On the other hand, while I think the power of Jefferson the President and diplomat was more limited than generally portrayed, his influence and legacy as both a political thinker and a political leader is of incalculable importance. In this respect Jefferson the thinker undoubtedly permeates this period. But it would be ultimately more true to say “Jeffersonianism” or “Jeffersonian thought” permeates the period, and those formulations, again, point away from great man theories to considerations of the way in which Jefferson was not the architect of his time but simply a man of his time. Like Napoleon and Tsar Alexander in Tolstoy’s War and Peace (and during pretty much the same time period) Thomas Jefferson was not history’s agent but its instrument; and while he plays, as indicated, a major part in my story, it is not his story. And that is how I think he would have wanted it.
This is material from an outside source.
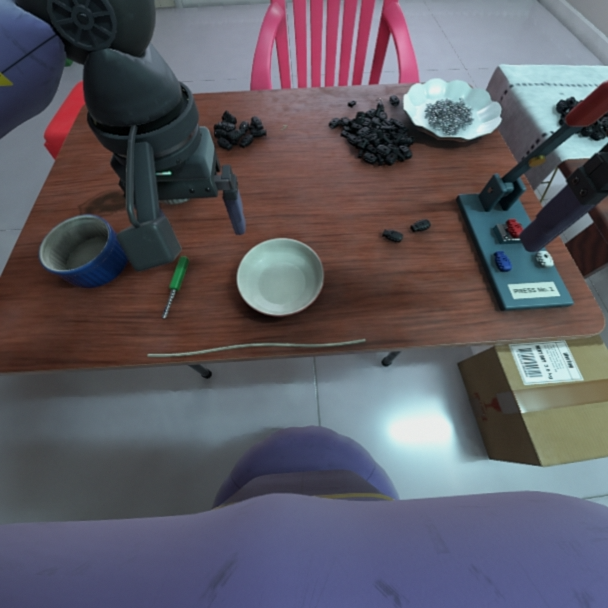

Note on Jefferson Books. In an enormous literature, I would single out Dumas Malone as still the most useful sympathetic narrative account of the Jefferson Presidency; Henry Adams’ classic history covers both the Jefferson and Madison Administrations and is thoughtful and balanced. For strongly negative accounts the books of Forrest McDonald and Garry Wills come to mind, as well as Roger Kennedy’s most recent work, and for critical portrayals centered around the slavery issue, Paul Finklestein. Peter Onuf has the market cornered on Jefferson’s views re: American expansion. Extremely useful in general (to grad students especially) is Francis Cogliano’s historiographical survey, Thomas Jefferson: Reputation and Legacy.